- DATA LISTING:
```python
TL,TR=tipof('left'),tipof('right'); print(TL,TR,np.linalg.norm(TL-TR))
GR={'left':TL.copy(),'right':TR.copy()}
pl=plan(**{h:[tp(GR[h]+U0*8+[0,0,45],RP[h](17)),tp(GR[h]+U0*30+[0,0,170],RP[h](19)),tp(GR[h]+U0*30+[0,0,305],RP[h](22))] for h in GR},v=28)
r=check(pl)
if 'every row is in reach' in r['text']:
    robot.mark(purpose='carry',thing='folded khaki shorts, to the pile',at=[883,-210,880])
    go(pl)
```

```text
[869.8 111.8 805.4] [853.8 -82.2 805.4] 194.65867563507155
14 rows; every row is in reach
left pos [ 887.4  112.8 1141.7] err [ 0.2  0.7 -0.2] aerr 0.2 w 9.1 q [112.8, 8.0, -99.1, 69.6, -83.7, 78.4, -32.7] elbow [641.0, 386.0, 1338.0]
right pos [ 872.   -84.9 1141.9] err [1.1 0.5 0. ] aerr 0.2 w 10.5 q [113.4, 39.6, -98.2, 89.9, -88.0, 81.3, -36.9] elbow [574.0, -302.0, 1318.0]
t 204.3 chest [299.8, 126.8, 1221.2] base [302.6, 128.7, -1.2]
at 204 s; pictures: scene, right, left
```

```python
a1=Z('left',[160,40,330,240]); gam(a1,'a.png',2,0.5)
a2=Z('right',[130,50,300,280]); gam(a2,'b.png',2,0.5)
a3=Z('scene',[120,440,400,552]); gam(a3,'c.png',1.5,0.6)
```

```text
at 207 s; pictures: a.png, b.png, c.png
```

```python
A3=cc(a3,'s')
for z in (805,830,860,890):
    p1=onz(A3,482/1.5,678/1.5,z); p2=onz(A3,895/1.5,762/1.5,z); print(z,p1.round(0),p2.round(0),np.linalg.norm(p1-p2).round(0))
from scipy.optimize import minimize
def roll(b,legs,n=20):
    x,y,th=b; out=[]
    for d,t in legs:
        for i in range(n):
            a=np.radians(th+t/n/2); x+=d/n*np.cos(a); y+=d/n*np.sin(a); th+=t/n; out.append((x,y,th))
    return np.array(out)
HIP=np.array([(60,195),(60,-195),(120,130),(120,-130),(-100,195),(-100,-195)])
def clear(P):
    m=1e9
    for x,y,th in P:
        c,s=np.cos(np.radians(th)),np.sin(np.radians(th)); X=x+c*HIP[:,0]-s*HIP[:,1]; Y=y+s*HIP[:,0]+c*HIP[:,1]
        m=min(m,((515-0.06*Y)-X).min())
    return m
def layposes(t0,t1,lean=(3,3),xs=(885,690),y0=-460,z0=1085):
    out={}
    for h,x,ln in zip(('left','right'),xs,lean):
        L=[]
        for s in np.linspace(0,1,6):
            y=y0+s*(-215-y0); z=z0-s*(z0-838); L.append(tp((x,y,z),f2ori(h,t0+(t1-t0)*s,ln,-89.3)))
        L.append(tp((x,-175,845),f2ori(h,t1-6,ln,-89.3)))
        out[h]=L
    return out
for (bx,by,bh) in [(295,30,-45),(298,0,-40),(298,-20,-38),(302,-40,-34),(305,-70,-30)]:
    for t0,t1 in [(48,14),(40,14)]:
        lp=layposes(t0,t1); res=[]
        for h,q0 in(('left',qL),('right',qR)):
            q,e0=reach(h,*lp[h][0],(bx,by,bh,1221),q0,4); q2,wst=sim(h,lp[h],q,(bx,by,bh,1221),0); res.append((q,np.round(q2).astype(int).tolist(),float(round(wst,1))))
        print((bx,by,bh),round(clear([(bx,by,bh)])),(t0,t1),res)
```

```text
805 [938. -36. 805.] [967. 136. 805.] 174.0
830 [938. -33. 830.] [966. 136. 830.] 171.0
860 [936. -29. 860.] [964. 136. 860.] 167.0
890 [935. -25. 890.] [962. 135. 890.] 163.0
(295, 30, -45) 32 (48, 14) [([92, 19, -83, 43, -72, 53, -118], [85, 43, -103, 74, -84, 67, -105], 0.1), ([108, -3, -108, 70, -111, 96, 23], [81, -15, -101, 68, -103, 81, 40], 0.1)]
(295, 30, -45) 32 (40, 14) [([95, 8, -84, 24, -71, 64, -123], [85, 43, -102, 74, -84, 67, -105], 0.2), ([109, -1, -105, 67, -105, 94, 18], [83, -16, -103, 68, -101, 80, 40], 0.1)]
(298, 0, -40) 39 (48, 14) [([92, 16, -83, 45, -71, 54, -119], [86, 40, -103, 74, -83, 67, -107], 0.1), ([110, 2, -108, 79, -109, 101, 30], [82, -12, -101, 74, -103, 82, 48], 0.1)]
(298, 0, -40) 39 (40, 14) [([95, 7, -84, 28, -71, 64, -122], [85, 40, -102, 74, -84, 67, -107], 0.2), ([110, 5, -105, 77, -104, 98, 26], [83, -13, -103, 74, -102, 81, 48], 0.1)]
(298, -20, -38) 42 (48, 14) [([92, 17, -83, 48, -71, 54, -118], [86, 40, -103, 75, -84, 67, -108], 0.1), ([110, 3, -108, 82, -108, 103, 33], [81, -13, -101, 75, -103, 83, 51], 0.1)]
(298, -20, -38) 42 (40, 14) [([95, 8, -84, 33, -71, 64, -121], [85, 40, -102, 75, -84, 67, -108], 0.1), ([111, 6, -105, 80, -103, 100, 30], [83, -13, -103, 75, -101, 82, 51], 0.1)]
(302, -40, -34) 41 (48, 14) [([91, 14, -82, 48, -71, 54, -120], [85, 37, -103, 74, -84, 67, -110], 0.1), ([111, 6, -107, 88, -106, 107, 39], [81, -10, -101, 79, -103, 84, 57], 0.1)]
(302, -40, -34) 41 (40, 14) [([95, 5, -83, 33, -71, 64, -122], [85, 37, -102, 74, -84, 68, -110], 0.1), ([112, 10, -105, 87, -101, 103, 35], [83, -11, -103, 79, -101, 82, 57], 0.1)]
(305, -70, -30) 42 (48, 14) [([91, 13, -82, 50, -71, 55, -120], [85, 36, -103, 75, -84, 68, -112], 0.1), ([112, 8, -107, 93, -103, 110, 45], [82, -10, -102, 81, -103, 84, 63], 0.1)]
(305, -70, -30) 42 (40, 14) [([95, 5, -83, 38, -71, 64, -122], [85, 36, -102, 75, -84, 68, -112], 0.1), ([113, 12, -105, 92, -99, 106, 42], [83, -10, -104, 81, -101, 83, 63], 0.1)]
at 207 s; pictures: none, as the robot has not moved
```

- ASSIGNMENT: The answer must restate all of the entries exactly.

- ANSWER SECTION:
```python
TL,TR=tipof('left'),tipof('right'); print(TL,TR,np.linalg.norm(TL-TR))
GR={'left':TL.copy(),'right':TR.copy()}
pl=plan(**{h:[tp(GR[h]+U0*8+[0,0,45],RP[h](17)),tp(GR[h]+U0*30+[0,0,170],RP[h](19)),tp(GR[h]+U0*30+[0,0,305],RP[h](22))] for h in GR},v=28)
r=check(pl)
if 'every row is in reach' in r['text']:
    robot.mark(purpose='carry',thing='folded khaki shorts, to the pile',at=[883,-210,880])
    go(pl)
```

```text
[869.8 111.8 805.4] [853.8 -82.2 805.4] 194.65867563507155
14 rows; every row is in reach
left pos [ 887.4  112.8 1141.7] err [ 0.2  0.7 -0.2] aerr 0.2 w 9.1 q [112.8, 8.0, -99.1, 69.6, -83.7, 78.4, -32.7] elbow [641.0, 386.0, 1338.0]
right pos [ 872.   -84.9 1141.9] err [1.1 0.5 0. ] aerr 0.2 w 10.5 q [113.4, 39.6, -98.2, 89.9, -88.0, 81.3, -36.9] elbow [574.0, -302.0, 1318.0]
t 204.3 chest [299.8, 126.8, 1221.2] base [302.6, 128.7, -1.2]
at 204 s; pictures: scene, right, left
```

```python
a1=Z('left',[160,40,330,240]); gam(a1,'a.png',2,0.5)
a2=Z('right',[130,50,300,280]); gam(a2,'b.png',2,0.5)
a3=Z('scene',[120,440,400,552]); gam(a3,'c.png',1.5,0.6)
```

```text
at 207 s; pictures: a.png, b.png, c.png
```

```python
A3=cc(a3,'s')
for z in (805,830,860,890):
    p1=onz(A3,482/1.5,678/1.5,z); p2=onz(A3,895/1.5,762/1.5,z); print(z,p1.round(0),p2.round(0),np.linalg.norm(p1-p2).round(0))
from scipy.optimize import minimize
def roll(b,legs,n=20):
    x,y,th=b; out=[]
    for d,t in legs:
        for i in range(n):
            a=np.radians(th+t/n/2); x+=d/n*np.cos(a); y+=d/n*np.sin(a); th+=t/n; out.append((x,y,th))
    return np.array(out)
HIP=np.array([(60,195),(60,-195),(120,130),(120,-130),(-100,195),(-100,-195)])
def clear(P):
    m=1e9
    for x,y,th in P:
        c,s=np.cos(np.radians(th)),np.sin(np.radians(th)); X=x+c*HIP[:,0]-s*HIP[:,1]; Y=y+s*HIP[:,0]+c*HIP[:,1]
        m=min(m,((515-0.06*Y)-X).min())
    return m
def layposes(t0,t1,lean=(3,3),xs=(885,690),y0=-460,z0=1085):
    out={}
    for h,x,ln in zip(('left','right'),xs,lean):
        L=[]
        for s in np.linspace(0,1,6):
            y=y0+s*(-215-y0); z=z0-s*(z0-838); L.append(tp((x,y,z),f2ori(h,t0+(t1-t0)*s,ln,-89.3)))
        L.append(tp((x,-175,845),f2ori(h,t1-6,ln,-89.3)))
        out[h]=L
    return out
for (bx,by,bh) in [(295,30,-45),(298,0,-40),(298,-20,-38),(302,-40,-34),(305,-70,-30)]:
    for t0,t1 in [(48,14),(40,14)]:
        lp=layposes(t0,t1); res=[]
        for h,q0 in(('left',qL),('right',qR)):
            q,e0=reach(h,*lp[h][0],(bx,by,bh,1221),q0,4); q2,wst=sim(h,lp[h],q,(bx,by,bh,1221),0); res.append((q,np.round(q2).astype(int).tolist(),float(round(wst,1))))
        print((bx,by,bh),round(clear([(bx,by,bh)])),(t0,t1),res)
```

```text
805 [938. -36. 805.] [967. 136. 805.] 174.0
830 [938. -33. 830.] [966. 136. 830.] 171.0
860 [936. -29. 860.] [964. 136. 860.] 167.0
890 [935. -25. 890.] [962. 135. 890.] 163.0
(295, 30, -45) 32 (48, 14) [([92, 19, -83, 43, -72, 53, -118], [85, 43, -103, 74, -84, 67, -105], 0.1), ([108, -3, -108, 70, -111, 96, 23], [81, -15, -101, 68, -103, 81, 40], 0.1)]
(295, 30, -45) 32 (40, 14) [([95, 8, -84, 24, -71, 64, -123], [85, 43, -102, 74, -84, 67, -105], 0.2), ([109, -1, -105, 67, -105, 94, 18], [83, -16, -103, 68, -101, 80, 40], 0.1)]
(298, 0, -40) 39 (48, 14) [([92, 16, -83, 45, -71, 54, -119], [86, 40, -103, 74, -83, 67, -107], 0.1), ([110, 2, -108, 79, -109, 101, 30], [82, -12, -101, 74, -103, 82, 48], 0.1)]
(298, 0, -40) 39 (40, 14) [([95, 7, -84, 28, -71, 64, -122], [85, 40, -102, 74, -84, 67, -107], 0.2), ([110, 5, -105, 77, -104, 98, 26], [83, -13, -103, 74, -102, 81, 48], 0.1)]
(298, -20, -38) 42 (48, 14) [([92, 17, -83, 48, -71, 54, -118], [86, 40, -103, 75, -84, 67, -108], 0.1), ([110, 3, -108, 82, -108, 103, 33], [81, -13, -101, 75, -103, 83, 51], 0.1)]
(298, -20, -38) 42 (40, 14) [([95, 8, -84, 33, -71, 64, -121], [85, 40, -102, 75, -84, 67, -108], 0.1), ([111, 6, -105, 80, -103, 100, 30], [83, -13, -103, 75, -101, 82, 51], 0.1)]
(302, -40, -34) 41 (48, 14) [([91, 14, -82, 48, -71, 54, -120], [85, 37, -103, 74, -84, 67, -110], 0.1), ([111, 6, -107, 88, -106, 107, 39], [81, -10, -101, 79, -103, 84, 57], 0.1)]
(302, -40, -34) 41 (40, 14) [([95, 5, -83, 33, -71, 64, -122], [85, 37, -102, 74, -84, 68, -110], 0.1), ([112, 10, -105, 87, -101, 103, 35], [83, -11, -103, 79, -101, 82, 57], 0.1)]
(305, -70, -30) 42 (48, 14) [([91, 13, -82, 50, -71, 55, -120], [85, 36, -103, 75, -84, 68, -112], 0.1), ([112, 8, -107, 93, -103, 110, 45], [82, -10, -102, 81, -103, 84, 63], 0.1)]
(305, -70, -30) 42 (40, 14) [([95, 5, -83, 38, -71, 64, -122], [85, 36, -102, 75, -84, 68, -112], 0.1), ([113, 12, -105, 92, -99, 106, 42], [83, -10, -104, 81, -101, 83, 63], 0.1)]
at 207 s; pictures: none, as the robot has not moved
```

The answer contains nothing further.